U.S. Treasury Market's Evolution Likely to Bring More Price Transparency

(Bloomberg) -- The U.S. Treasury market’s walls may be coming down.

While U.S. debt has long traded in one of two ways -- banks buying and selling among themselves, or sales to customers -- that distinction is eroding, with the inclusion of proprietary trading firms in the bank-only segment and increased adoption of streaming prices, according to new research by Greenwich Associates analyst Kevin McPartland. The likely impact: a clearer picture of where prices stand at any given moment.

“Transparency should continue to get better across the board,” McPartland said in an interview. The ease of trading should improve as well, as more participants gather in fewer places, which could help make it easier for investors to buy Treasuries that aren’t the newest issued, known as off-the-run Treasuries, he said. “If we continue to see these improvements in on-the-run markets, we will see improvements in the off-the-run market.”

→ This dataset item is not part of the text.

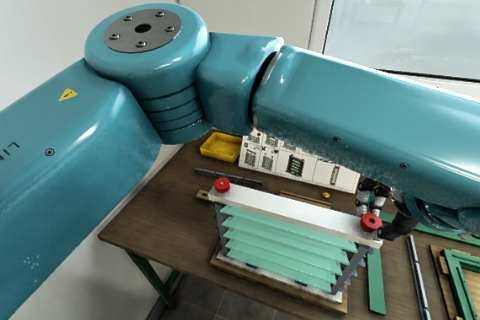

Adding transparency to the $15.6 trillion market has been a goal of U.S. Treasury Department officials for several years, after a 2014 price spike sent yields plunging almost five standard deviations. Treasury officials met earlier this year with market makers and other electronic trading firms to discuss how to improve the market, and are working on a way to publicly report Treasury bond prices for the first time. Regulation of Treasuries remains fragmented, and hasn’t kept up with recent technological advances used by most market participants.

Calls, Messages

Phone calls and instant messaging are still the preferred method for traders, according to McPartland. That segment comprised about 39 percent of trading on a volume-weighted basis, equivalent to an average of $164 billion a day this September. Electronic trading is dominated by CME Group Inc.’s BrokerTec, with about $150 billion a day in September, while Nasdaq Fixed Income, formerly eSpeed, has traditionally made up the other part of the bank-only electronic trading, with $46 billion a day.

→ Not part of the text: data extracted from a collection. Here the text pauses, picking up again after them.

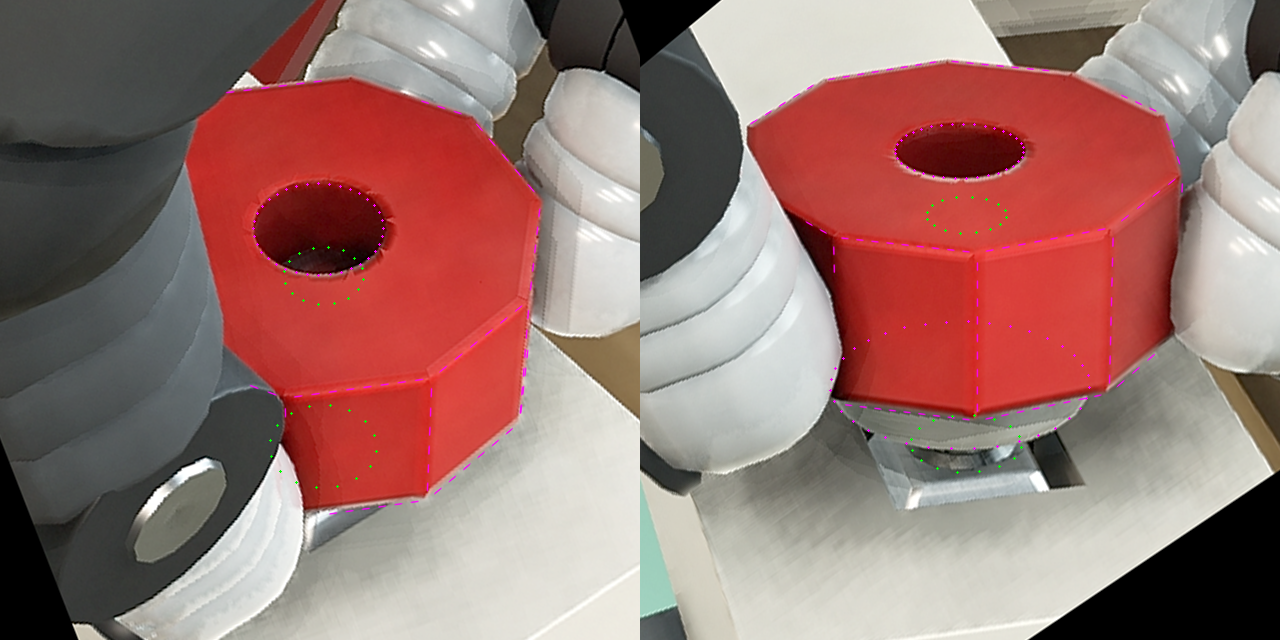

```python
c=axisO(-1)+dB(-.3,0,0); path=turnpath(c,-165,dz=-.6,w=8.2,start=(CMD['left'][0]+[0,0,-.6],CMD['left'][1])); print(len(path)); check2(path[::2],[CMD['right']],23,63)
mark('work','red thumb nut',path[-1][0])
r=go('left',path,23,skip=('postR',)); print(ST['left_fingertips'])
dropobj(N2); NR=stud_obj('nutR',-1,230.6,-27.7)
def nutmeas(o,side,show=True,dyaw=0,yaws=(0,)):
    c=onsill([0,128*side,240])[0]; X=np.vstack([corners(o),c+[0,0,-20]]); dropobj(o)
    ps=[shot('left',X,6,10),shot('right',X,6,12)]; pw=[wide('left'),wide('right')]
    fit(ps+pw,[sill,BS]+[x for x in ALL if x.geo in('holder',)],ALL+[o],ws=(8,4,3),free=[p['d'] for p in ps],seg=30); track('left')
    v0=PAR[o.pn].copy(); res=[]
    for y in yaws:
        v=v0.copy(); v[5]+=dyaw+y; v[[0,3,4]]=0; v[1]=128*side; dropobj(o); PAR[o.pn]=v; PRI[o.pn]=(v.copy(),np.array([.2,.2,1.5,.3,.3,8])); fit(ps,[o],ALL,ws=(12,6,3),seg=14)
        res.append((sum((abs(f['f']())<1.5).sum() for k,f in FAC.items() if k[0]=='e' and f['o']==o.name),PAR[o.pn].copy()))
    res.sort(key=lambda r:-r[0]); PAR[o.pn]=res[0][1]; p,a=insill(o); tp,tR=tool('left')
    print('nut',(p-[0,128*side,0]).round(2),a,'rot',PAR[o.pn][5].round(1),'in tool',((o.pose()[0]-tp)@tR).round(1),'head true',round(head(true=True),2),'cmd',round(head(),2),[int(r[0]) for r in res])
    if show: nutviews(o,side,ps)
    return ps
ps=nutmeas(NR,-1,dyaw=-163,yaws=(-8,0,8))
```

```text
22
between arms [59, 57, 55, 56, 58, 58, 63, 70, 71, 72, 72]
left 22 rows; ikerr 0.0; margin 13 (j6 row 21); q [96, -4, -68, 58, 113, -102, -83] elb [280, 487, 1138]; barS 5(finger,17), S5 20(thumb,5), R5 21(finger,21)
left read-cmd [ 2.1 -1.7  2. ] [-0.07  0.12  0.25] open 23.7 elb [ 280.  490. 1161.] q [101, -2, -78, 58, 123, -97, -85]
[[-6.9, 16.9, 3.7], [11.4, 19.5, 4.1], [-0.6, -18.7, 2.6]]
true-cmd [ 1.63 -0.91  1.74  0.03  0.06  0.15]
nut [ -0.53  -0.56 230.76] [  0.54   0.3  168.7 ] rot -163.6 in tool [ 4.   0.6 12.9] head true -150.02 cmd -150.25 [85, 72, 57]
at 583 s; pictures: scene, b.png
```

McPartland previously put BrokerTec and Nasdaq Fixed Income into the bank-only category when determining market share, with dealer-to-client services Bloomberg LP, Tradeweb Markets LLC and others in their own segment. In a change to his methodology, he’ll no longer make that distinction, which shuffles the order of market leaders. In 2016, for example, McPartland had BrokerTec accounting for 67 percent of trading, and eSpeed for 30 percent.

In the all-in calculation he’s doing now, BrokerTec is still first, with 42.6 percent of the electronic market, but Nasdaq drops to fourth, with 8.9 percent. In second place is Tradeweb, with 20.7 percent, followed by Bloomberg, at 20.4 percent. Bloomberg LP is the parent company of Bloomberg News.

Market Data

In an effort to make more information accessible to investors, the Financial Industry Regulatory Authority in July 2017 began collecting market data from its members through its Trace price-reporting system. Currently, Wall Street dealers have complete knowledge of prices and trades, while investors and market makers are in the dark about transactions between banks and their customers, which account for half of all trading.

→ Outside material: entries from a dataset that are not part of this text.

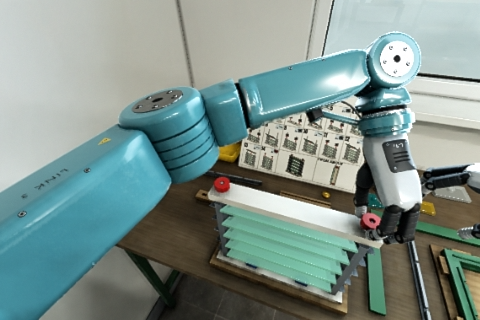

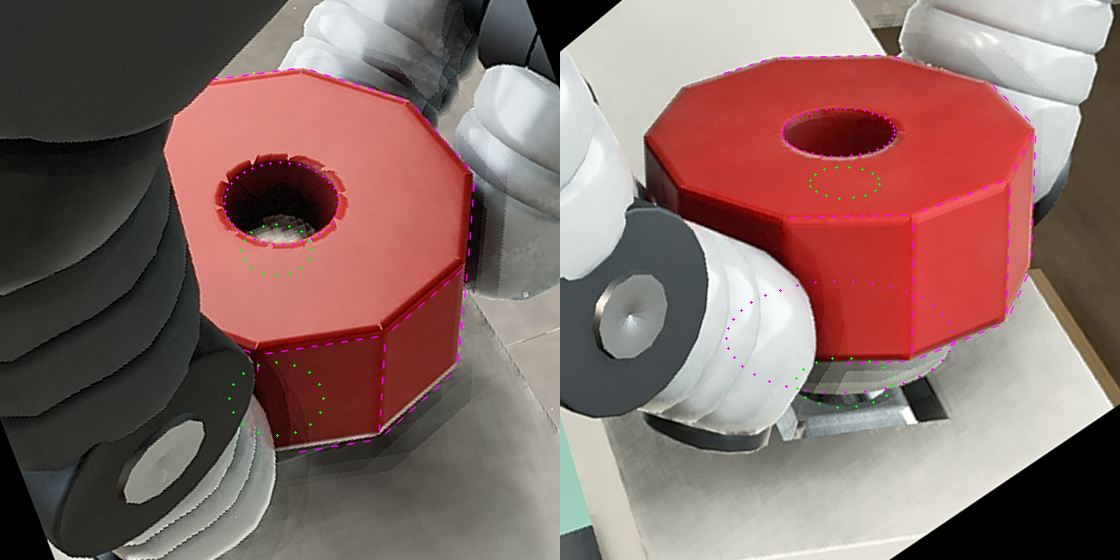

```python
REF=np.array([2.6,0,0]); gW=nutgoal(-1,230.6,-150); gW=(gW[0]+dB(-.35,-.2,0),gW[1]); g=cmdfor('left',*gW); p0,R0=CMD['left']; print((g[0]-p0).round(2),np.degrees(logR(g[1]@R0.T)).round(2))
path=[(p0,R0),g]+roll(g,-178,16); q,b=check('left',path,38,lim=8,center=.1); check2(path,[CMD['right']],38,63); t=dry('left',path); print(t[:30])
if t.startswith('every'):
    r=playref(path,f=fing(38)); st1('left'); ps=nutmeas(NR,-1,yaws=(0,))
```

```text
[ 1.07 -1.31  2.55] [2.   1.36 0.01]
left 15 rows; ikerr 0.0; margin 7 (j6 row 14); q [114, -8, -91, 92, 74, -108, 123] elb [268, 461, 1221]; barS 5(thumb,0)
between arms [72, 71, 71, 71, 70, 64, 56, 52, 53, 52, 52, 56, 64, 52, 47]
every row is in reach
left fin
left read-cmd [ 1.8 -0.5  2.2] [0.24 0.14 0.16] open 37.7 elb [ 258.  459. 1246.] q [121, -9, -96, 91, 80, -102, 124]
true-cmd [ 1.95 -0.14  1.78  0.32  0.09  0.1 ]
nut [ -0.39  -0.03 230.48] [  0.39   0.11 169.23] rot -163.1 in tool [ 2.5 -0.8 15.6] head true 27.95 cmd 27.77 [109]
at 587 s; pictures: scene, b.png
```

That lack of transparency also hinders the ability of enforcement agencies to craft coherent policies because they don’t fully understand how Treasuries trade. It took months for U.S. regulators to coordinate and collect data after the 2014 “flash rally” in Treasuries that had no apparent trigger. In a span of 12 minutes, yields for benchmark 10-year Treasuries slid 16 basis points, then rebounded, prompting the first government review of the market since 1998.

More still needs to be done to bolster Treasury pricing and trading transparency, McPartland said.

“Of all the things that should be publicly reported, you’d think that should be,” he said.